まず最初に検討したいのは、総人・人環有志が「国際高等教育院」に反対するために出した初期のメッセージである。それぞれ具体的な記述を見てみよう。

京都大学の教養教育(専門基礎・外国語教育を含む)は、人間・環境学研究科と理学研究科が多くの授業科目を提供することによって行われてきました。優れた教養教育の基盤として必須な幅広い分野の教員が、第一線の研究と大学院・学部教育を担いつつ、教養科目を担当しています。高度な研究能力をもつ多くの教員が一丸となって、研究・教育を一体化させて推進することで、京都大学にふさわしい創意と多様性に溢れた教養教育を実現しているのです。

参考資料1から参考資料4の検討の中でも具体的に見てきたように、これらの参考資料では、教養科目と専門基礎科目とのすみわけの問題が議論されていた。教養科目は専門予備教育ではないことが強調されていた。しかし、このメッセージの冒頭から、教養教育の中に「専門基礎」教育が含まれるかのように記述している。このような記述は、反対側が参考資料1から参考資料4で提示された問題意識や改善策について十分検討していないことの証左であるように見える。

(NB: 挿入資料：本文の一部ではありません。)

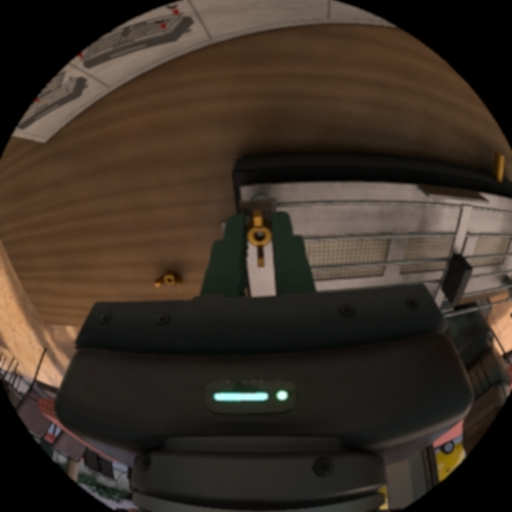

また、教養科目の内容が、研究の具体的な内容と強く結びつきその内容的難易度が少し高く設定されすぎているのではないかとの指摘もなされていた。より基礎的な内容の科目を設けて、教養教育に関しては、「本学の目指す卓越した知の継承に必要な基礎的(ファンダメンタル)な内容の授業展開に配慮」することや、理系のための文系科目や文系のための理系科目などの配慮も求めていた。専門教育と教養教育とをいったん切り離して、


「文系、理系を問わずそれぞれの立場から、哲学、倫理学等をはじめとする人文・社会諸科学の基礎的概念、数学、物理学、生物学等の自然科学の基礎的知識と方法論、さらには、学問研究の各時代における消長とそれを支えた時代固有の価値観の変遷をたどる思想史、科学史等を修得すること」


と規定していたのである。私がここであえて指摘したいのは、「研究・教育を一体化させて推進する」ということの意味である。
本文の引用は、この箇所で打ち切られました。